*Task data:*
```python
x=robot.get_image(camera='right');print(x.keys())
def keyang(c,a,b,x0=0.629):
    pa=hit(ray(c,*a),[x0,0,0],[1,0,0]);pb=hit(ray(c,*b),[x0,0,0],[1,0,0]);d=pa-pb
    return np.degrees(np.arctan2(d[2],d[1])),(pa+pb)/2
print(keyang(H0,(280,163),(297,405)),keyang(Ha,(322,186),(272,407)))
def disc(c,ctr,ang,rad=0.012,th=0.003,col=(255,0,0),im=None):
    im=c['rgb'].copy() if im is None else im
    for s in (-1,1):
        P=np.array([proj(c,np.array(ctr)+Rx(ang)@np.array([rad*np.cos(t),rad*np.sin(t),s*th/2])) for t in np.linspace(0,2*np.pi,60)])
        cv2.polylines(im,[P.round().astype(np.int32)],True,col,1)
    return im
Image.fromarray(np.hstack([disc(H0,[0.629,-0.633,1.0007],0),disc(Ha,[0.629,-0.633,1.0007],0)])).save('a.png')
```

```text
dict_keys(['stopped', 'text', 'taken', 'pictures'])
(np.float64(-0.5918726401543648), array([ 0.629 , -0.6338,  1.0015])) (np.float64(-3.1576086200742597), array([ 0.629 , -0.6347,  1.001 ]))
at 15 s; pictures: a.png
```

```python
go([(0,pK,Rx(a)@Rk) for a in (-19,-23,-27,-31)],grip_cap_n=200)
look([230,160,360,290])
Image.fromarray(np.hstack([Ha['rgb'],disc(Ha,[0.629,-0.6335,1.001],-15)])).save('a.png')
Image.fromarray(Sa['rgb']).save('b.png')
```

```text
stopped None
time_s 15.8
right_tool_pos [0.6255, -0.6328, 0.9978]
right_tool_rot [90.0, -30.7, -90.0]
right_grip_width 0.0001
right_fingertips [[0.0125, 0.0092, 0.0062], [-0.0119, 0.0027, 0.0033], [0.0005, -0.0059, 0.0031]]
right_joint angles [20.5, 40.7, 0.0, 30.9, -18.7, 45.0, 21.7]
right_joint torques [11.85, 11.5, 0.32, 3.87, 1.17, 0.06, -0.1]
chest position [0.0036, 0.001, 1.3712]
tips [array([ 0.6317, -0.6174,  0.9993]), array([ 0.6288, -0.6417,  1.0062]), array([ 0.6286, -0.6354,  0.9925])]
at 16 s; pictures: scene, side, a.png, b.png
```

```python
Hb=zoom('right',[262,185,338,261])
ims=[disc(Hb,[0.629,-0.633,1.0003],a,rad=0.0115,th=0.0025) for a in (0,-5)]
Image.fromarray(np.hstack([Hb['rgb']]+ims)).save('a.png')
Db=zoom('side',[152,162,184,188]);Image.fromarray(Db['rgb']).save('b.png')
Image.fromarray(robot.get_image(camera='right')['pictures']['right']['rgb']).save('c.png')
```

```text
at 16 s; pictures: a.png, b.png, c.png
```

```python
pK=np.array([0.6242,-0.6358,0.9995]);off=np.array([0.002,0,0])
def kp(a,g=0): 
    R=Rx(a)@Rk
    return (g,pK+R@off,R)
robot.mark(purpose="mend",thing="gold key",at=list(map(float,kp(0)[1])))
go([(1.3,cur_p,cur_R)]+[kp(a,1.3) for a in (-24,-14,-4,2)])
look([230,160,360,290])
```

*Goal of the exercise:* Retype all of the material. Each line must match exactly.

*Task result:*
```python
x=robot.get_image(camera='right');print(x.keys())
def keyang(c,a,b,x0=0.629):
    pa=hit(ray(c,*a),[x0,0,0],[1,0,0]);pb=hit(ray(c,*b),[x0,0,0],[1,0,0]);d=pa-pb
    return np.degrees(np.arctan2(d[2],d[1])),(pa+pb)/2
print(keyang(H0,(280,163),(297,405)),keyang(Ha,(322,186),(272,407)))
def disc(c,ctr,ang,rad=0.012,th=0.003,col=(255,0,0),im=None):
    im=c['rgb'].copy() if im is None else im
    for s in (-1,1):
        P=np.array([proj(c,np.array(ctr)+Rx(ang)@np.array([rad*np.cos(t),rad*np.sin(t),s*th/2])) for t in np.linspace(0,2*np.pi,60)])
        cv2.polylines(im,[P.round().astype(np.int32)],True,col,1)
    return im
Image.fromarray(np.hstack([disc(H0,[0.629,-0.633,1.0007],0),disc(Ha,[0.629,-0.633,1.0007],0)])).save('a.png')
```

```text
dict_keys(['stopped', 'text', 'taken', 'pictures'])
(np.float64(-0.5918726401543648), array([ 0.629 , -0.6338,  1.0015])) (np.float64(-3.1576086200742597), array([ 0.629 , -0.6347,  1.001 ]))
at 15 s; pictures: a.png
```

```python
go([(0,pK,Rx(a)@Rk) for a in (-19,-23,-27,-31)],grip_cap_n=200)
look([230,160,360,290])
Image.fromarray(np.hstack([Ha['rgb'],disc(Ha,[0.629,-0.6335,1.001],-15)])).save('a.png')
Image.fromarray(Sa['rgb']).save('b.png')
```

```text
stopped None
time_s 15.8
right_tool_pos [0.6255, -0.6328, 0.9978]
right_tool_rot [90.0, -30.7, -90.0]
right_grip_width 0.0001
right_fingertips [[0.0125, 0.0092, 0.0062], [-0.0119, 0.0027, 0.0033], [0.0005, -0.0059, 0.0031]]
right_joint angles [20.5, 40.7, 0.0, 30.9, -18.7, 45.0, 21.7]
right_joint torques [11.85, 11.5, 0.32, 3.87, 1.17, 0.06, -0.1]
chest position [0.0036, 0.001, 1.3712]
tips [array([ 0.6317, -0.6174,  0.9993]), array([ 0.6288, -0.6417,  1.0062]), array([ 0.6286, -0.6354,  0.9925])]
at 16 s; pictures: scene, side, a.png, b.png
```

```python
Hb=zoom('right',[262,185,338,261])
ims=[disc(Hb,[0.629,-0.633,1.0003],a,rad=0.0115,th=0.0025) for a in (0,-5)]
Image.fromarray(np.hstack([Hb['rgb']]+ims)).save('a.png')
Db=zoom('side',[152,162,184,188]);Image.fromarray(Db['rgb']).save('b.png')
Image.fromarray(robot.get_image(camera='right')['pictures']['right']['rgb']).save('c.png')
```

```text
at 16 s; pictures: a.png, b.png, c.png
```

```python
pK=np.array([0.6242,-0.6358,0.9995]);off=np.array([0.002,0,0])
def kp(a,g=0): 
    R=Rx(a)@Rk
    return (g,pK+R@off,R)
robot.mark(purpose="mend",thing="gold key",at=list(map(float,kp(0)[1])))
go([(1.3,cur_p,cur_R)]+[kp(a,1.3) for a in (-24,-14,-4,2)])
look([230,160,360,290])
```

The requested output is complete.